Quelques réactions à la suite de « Not in my name » d’A.Jappe

Ce texte d’Anselm Jappe aurait dû faire l’objet de quelques remarques de ma part (JW) mais les lettres qui suivent montrent que le projet en fut abandonné. Plus d’un an après il m’apparaît utile de représenter tout ça en l’introduisant.

La notion de « masque de caractère » que Marx utilisait ne nous est pas étrangère puisque, très prisée en RFA dans les années 1970, elle fut reprise plusieurs fois au début de Temps critiques, par Bodo Schulze, dans sa perspective d’un « capital automate ». Une perspective que nous avons progressivement abandonnée à partir du n° 8 pour poser la question de la nécessité ou non de l’intervention politique d’une part et celle de la puissance du capital d’autre part, les rapports sociaux d’exploitation ne nous paraissant plus rendre compte de la globalité du processus de domination en cours. C’est une voie que nous avons continué d’explorer, surtout à partir du n°15 et du livre Après la révolution du capital quand nous avons voulu analyser le redéploiement de l’ancien État-nation dans sa forme réseau plus récente au sein de ce que nous avons décrit comme les trois niveaux de la domination du capital. Non pas donc un capital toujours plus impersonnel, mais un capital comme pouvoir pour reprendre le titre du livre de Nitzan et Bichler.

C’est ce que ne voit pas Jappe quand il utilise la notion de « masque de caractère » pour dénoncer, comme s’il était le premier ou comme si ça servait à quelque chose, le danger que représenterait l’illusion démocratique d’une part, la croyance en un changement de politique d’autre part. Il est pourtant paradoxal et assez donquichottesque de penser une activité anti-politique possible quand on énonce justement le caractère impersonnel de la domination et la notion de fétichisme social comme recouvrant toute la réalité du rapport social.
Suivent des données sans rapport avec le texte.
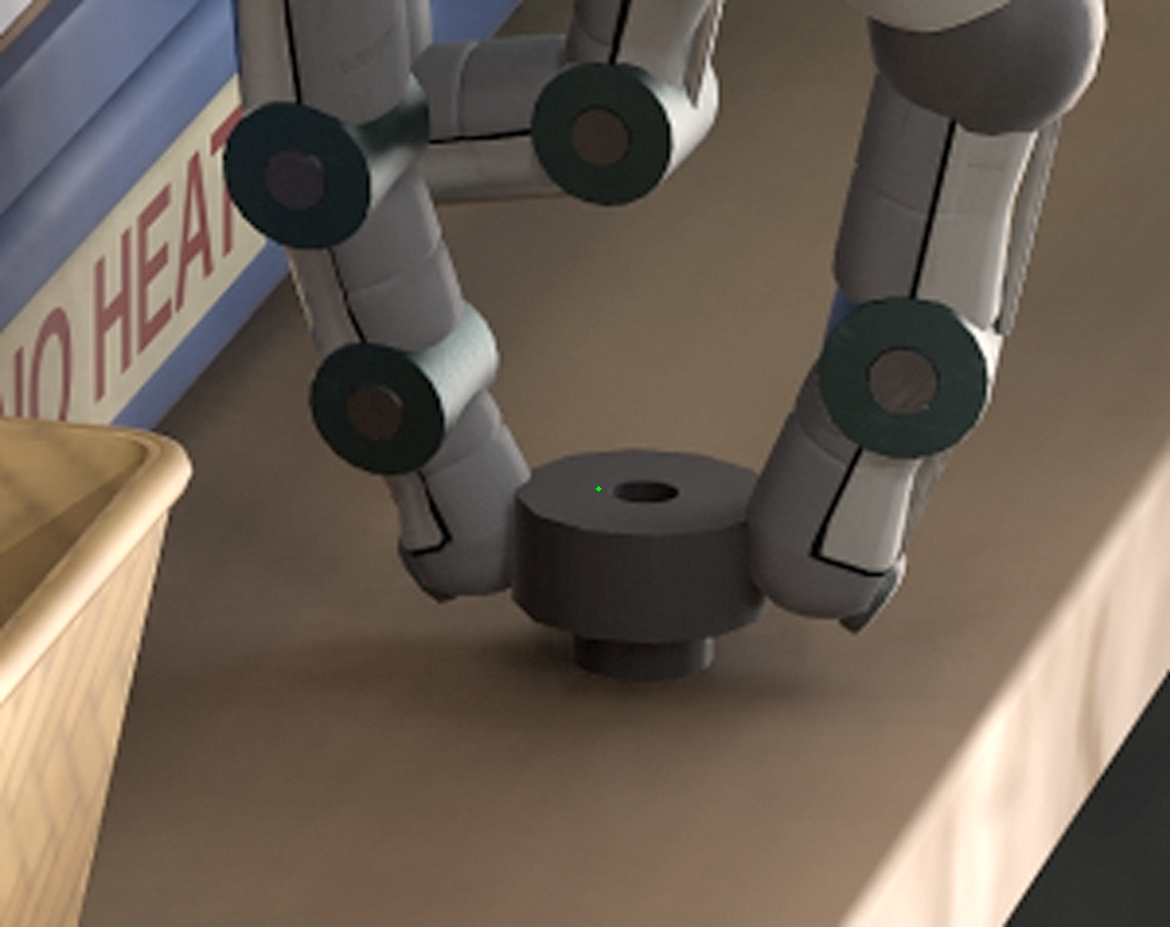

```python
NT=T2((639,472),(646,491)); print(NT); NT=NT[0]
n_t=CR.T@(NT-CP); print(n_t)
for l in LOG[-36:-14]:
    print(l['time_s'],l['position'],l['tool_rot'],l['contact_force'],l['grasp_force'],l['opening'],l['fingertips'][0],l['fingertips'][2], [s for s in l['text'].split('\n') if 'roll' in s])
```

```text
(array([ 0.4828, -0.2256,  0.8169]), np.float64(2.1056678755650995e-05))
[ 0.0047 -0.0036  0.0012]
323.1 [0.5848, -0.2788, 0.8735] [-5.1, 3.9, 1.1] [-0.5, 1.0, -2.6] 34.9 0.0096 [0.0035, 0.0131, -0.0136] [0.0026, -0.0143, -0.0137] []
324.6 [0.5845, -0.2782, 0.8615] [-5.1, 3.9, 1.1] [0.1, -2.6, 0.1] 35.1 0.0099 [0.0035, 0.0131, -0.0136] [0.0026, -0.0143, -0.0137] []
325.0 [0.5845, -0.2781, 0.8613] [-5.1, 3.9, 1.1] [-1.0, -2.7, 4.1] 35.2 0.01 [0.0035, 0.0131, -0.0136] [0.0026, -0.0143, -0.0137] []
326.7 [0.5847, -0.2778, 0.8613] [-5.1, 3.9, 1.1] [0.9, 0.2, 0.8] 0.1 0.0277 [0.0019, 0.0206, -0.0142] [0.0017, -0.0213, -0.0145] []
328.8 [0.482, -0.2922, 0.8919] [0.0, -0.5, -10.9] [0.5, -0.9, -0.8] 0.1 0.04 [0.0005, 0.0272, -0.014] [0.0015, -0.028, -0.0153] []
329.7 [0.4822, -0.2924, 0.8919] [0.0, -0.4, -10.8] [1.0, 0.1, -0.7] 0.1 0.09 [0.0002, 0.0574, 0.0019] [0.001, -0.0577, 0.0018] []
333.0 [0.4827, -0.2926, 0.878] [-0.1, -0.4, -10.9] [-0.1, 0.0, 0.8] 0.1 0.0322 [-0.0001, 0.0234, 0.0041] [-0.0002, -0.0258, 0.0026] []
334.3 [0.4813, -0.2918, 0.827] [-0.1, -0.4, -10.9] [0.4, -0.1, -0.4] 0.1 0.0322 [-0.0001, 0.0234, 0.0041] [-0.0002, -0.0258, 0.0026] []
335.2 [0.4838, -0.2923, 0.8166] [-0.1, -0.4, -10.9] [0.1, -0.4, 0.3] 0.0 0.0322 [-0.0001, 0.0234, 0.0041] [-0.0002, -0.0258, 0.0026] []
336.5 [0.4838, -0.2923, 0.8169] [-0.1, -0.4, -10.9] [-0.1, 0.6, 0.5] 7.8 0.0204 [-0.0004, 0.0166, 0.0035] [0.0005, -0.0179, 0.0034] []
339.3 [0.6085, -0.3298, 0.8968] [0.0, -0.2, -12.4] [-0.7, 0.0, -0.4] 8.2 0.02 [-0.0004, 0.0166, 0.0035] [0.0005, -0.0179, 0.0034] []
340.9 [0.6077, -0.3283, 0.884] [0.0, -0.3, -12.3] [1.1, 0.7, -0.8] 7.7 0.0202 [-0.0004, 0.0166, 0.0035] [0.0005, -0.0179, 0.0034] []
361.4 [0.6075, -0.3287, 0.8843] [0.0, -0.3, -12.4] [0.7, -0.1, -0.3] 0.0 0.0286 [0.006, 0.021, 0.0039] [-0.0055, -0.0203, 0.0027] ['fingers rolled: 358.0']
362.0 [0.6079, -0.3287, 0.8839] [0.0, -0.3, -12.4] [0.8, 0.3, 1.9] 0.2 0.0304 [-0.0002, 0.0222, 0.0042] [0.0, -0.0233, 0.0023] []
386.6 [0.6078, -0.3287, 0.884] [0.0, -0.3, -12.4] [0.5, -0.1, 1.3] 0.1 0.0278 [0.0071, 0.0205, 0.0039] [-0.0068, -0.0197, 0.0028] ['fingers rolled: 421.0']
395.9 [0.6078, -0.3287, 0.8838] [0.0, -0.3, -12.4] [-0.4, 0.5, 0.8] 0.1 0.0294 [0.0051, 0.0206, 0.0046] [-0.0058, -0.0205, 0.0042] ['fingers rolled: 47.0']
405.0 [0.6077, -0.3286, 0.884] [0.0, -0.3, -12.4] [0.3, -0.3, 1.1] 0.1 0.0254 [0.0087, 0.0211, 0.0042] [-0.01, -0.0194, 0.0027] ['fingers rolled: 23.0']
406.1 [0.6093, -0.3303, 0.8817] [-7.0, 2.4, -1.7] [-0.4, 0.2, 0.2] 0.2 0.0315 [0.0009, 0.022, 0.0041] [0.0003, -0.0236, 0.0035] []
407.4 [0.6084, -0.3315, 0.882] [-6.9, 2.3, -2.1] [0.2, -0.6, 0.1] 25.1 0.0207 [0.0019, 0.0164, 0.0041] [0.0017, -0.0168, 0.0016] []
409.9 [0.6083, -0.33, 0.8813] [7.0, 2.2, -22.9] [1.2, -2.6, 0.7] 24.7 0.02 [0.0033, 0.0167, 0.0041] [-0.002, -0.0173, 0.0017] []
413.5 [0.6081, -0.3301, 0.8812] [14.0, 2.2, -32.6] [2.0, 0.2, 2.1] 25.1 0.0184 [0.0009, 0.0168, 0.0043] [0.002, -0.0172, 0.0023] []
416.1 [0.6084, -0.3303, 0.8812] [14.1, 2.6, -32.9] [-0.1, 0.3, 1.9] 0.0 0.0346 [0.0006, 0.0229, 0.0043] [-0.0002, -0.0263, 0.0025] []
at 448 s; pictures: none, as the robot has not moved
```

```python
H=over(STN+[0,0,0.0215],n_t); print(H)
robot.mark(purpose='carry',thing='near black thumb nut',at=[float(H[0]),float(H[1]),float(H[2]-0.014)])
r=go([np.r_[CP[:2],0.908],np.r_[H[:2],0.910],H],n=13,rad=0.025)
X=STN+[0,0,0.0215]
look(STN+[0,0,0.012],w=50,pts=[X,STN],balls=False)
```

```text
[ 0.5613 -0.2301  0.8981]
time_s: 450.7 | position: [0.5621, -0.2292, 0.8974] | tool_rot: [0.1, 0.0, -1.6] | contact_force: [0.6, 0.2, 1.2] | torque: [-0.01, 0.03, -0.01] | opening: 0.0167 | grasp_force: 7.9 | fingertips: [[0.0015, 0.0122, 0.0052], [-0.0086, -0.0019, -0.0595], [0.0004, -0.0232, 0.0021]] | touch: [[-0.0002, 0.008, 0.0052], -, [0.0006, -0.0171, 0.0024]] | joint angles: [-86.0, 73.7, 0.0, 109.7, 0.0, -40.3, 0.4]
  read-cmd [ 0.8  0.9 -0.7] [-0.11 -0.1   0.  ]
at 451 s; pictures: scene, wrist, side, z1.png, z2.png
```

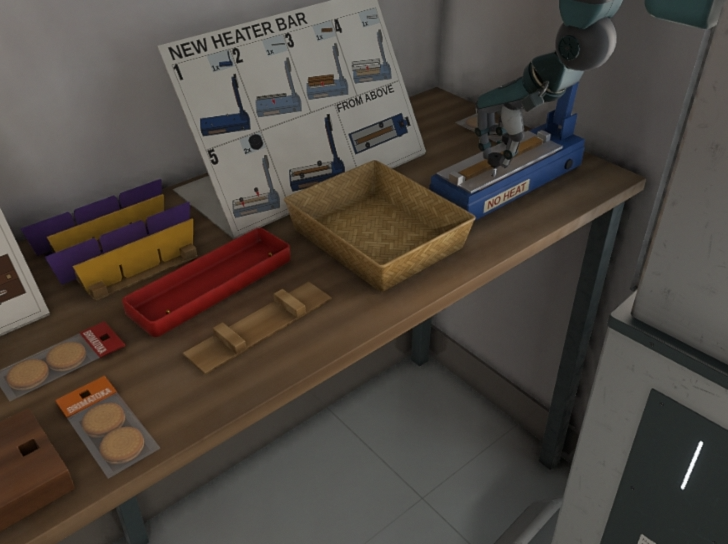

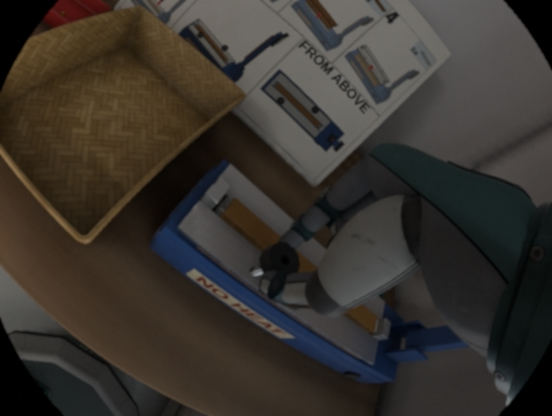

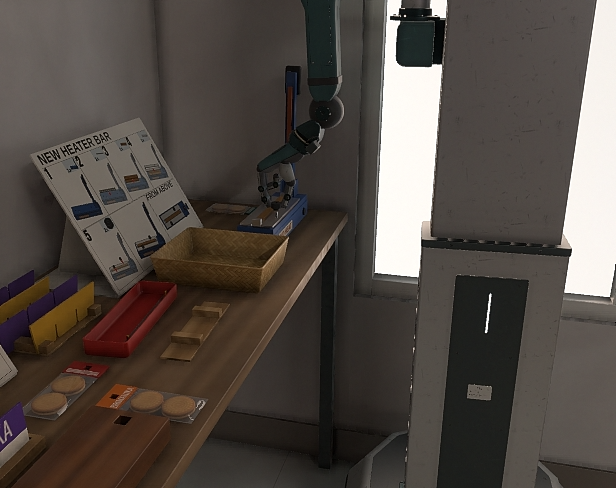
Cette incapacité à tenir compte du « pouvoir du capital » ne permet pourtant pas de comprendre le passage de la société féodale finissante et donc déjà bien pénétrée par les flux de capital, à la société bourgeoise. Édifiant est à cet égard le texte de palim psao : «  Pour sortir de la société capitaliste peut-on s’appuyer sur les institutions existantes. Pour une lutte antipolitique » qui se trouve sur le même site, en parallèle au texte de Jappe. Le rôle de la « grande révolution française » (avec des guillemets au cas où on ne comprendrait pas) y est largement sous-estimée comme d’ailleurs sûrement et c’est un point partagée aussi par les « communisateurs », l’importance de tout événement qui ne serait pas … la crise !

Dans le texte de palim psao, la révolution française n’est plus qu’un « grand récit » (je n’invente rien !). Le structuralisme du capital automate rejoint la phraséologie post-moderne sur la fin de l’Histoire et la destruction du sujet.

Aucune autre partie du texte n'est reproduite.